Survival curves of normal human cells from a variety of tissues exposed to varying doses of x-irradiation have been constructed, which permit definition of the intrinsic radiation sensitivity of the reproductive power of each cell type.
The mean lethal dose of x-irradiation for all the cells employed, including those from normal and cancerous organs, those exhibiting diploid and polyploid chromosome number; those from embryonic and adult tissues, including recently isolated cells and cultures which had been maintained in vitro for many years, and cells exhibiting either epithelioid or fibroblastic morphology, was found to be contained between the limits of 50 to 150 r.
Other similarities in the pattern of radiation effects, such as giant formation and abortive colonial growth, in these cells and that of the HeLa S3, previously studied, confirm the hypothesis that the pattern of reaction to x-irradiation previously elucidated, is representatative, at least in over-all outline, for a large variety of human cells.
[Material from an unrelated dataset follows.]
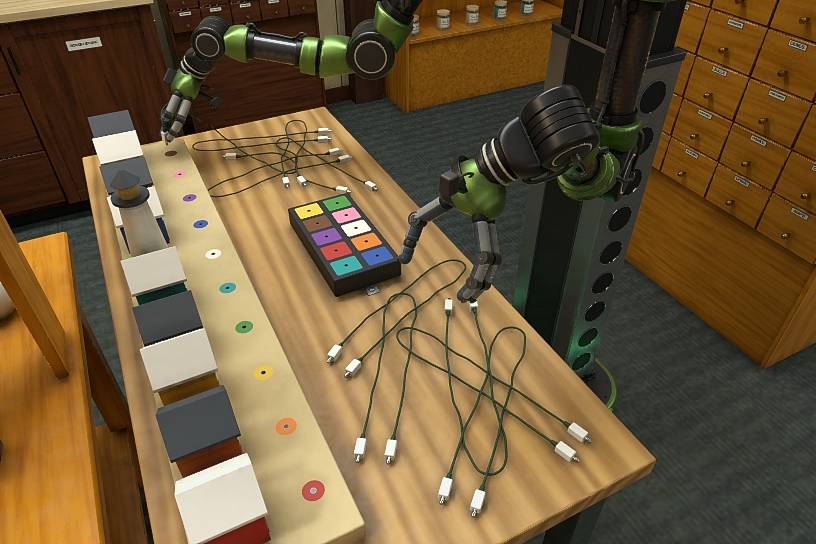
While the radiation survival curves of various human cells are similar in the gross, small but important characterizing differences have been found. All epithelioid cells so far studied are approximately 2-hit, and more radioresistant than the fibroblast-like cells whose survival data correspond to a mean lethal dose of around 60 r, and which so far can be fitted by either 1-hit or 2-hit curves.
The earlier prediction that the major radiobiologic damage to mammalian cells is lodged in the genetic apparatus was confirmed by the demonstration of high frequency of mutants among the survivors of doses of 500 to 900 r.
All the data on the x-radiosensitivity of these cells can be explained on the basis of a defect resulting from primary damage localized in one or more chromosomes.
These considerations afford a convincing explanation of several aspects of the mammalian radiation syndrome.